【Luogu P1081】[NOIP2012 提高组] 开车旅行

链接:

洛谷

题目大意:

小 A、小 B 从左往右走,小 A 会走差值次小高度,小 B 走差值最小高度。

给定总路程限制,求出两人路程最小比。

给定起点和限制,求两人路程。

正文:

在做题时会冒出一个想法:可能要先预处理出所有位置的下一个位置。很明显,这是解决本题的“先行官”。

我们可以通过链表,对它排序后,把前后指针指向 \(i+1,i-1\)。
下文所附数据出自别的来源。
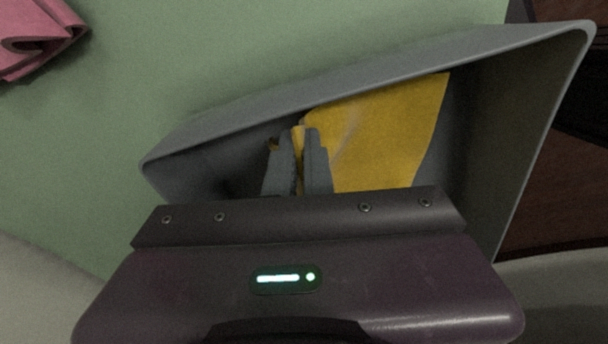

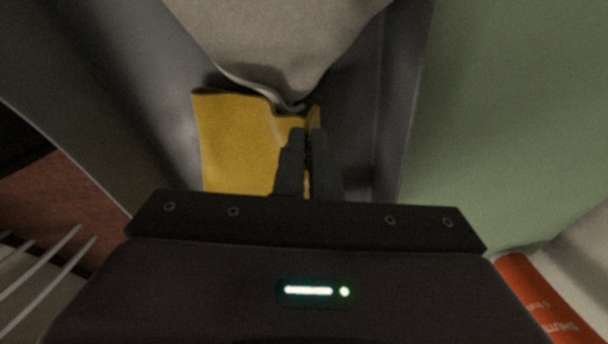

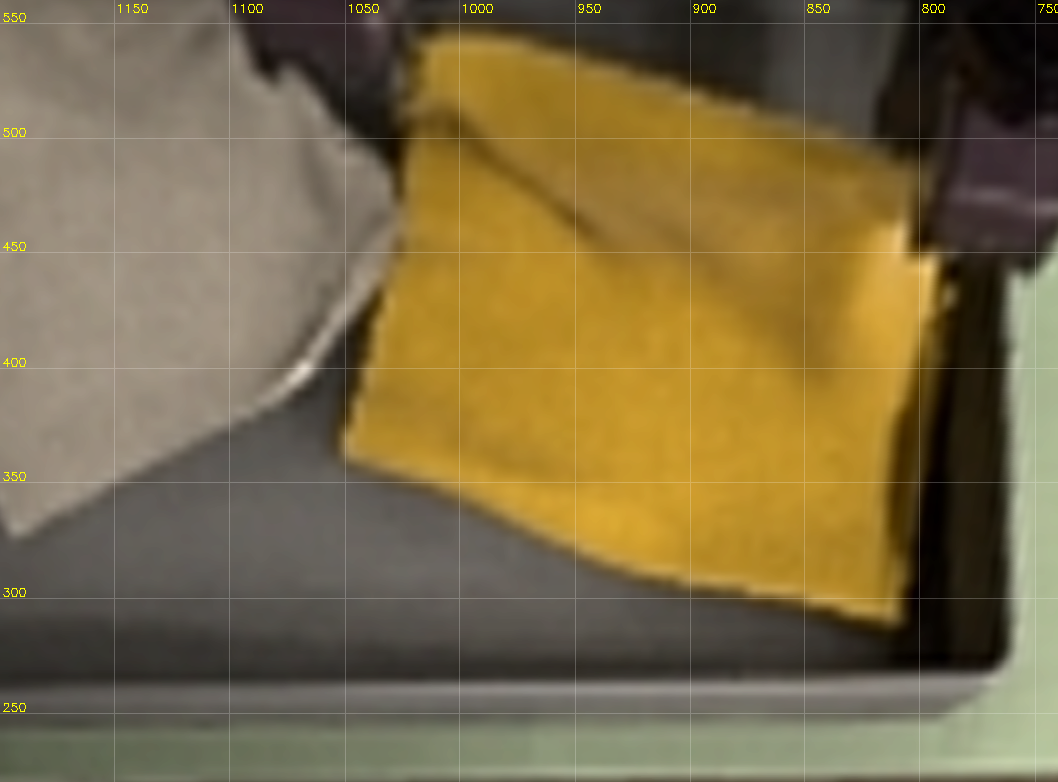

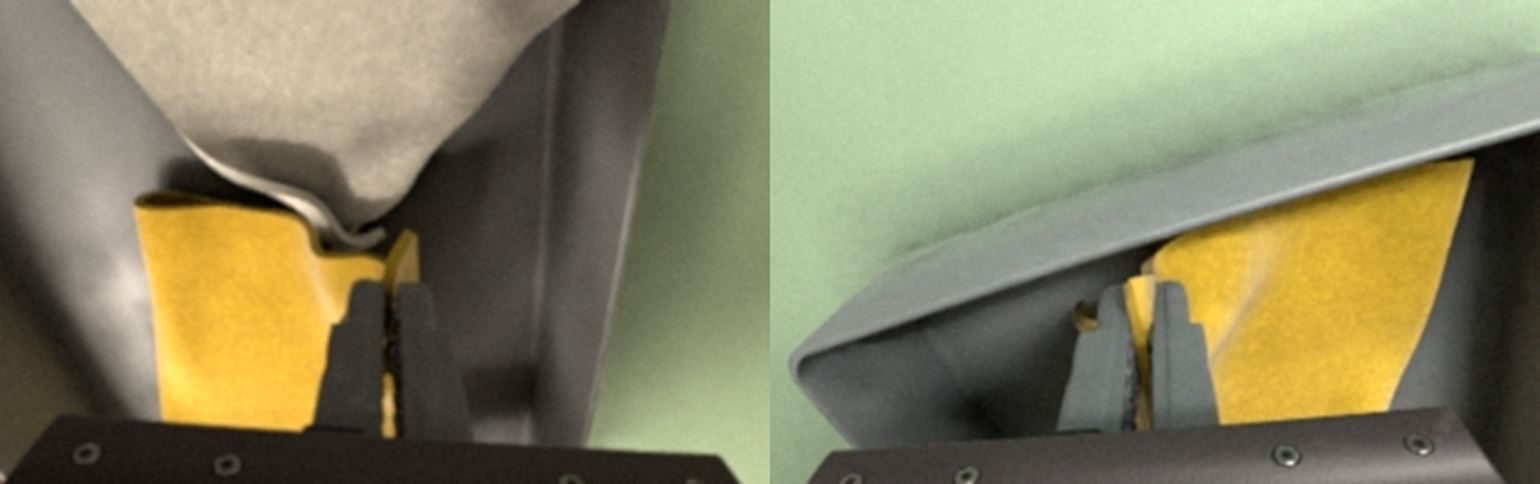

然后判断大小得到小 A、小 B 的下一位置,每操作一次,就将当前节点删掉,以免后面节点误选此节点。

我们求出了两人的下一位置 \(\text{Ato}_i,\text{Bto}_i\)

\(\text{disA}_{i,j,k},\text{disB}_{i,j,k}\quad(k\in[0,1])\) 分别表示在 \(i\) 节点处小 A/小 B 跑了 \(2^j\) 步时小 A 的总距离和在 \(i\) 节点处小 A/小 B 跑了 \(2^j\) 步时小 B 的总距离。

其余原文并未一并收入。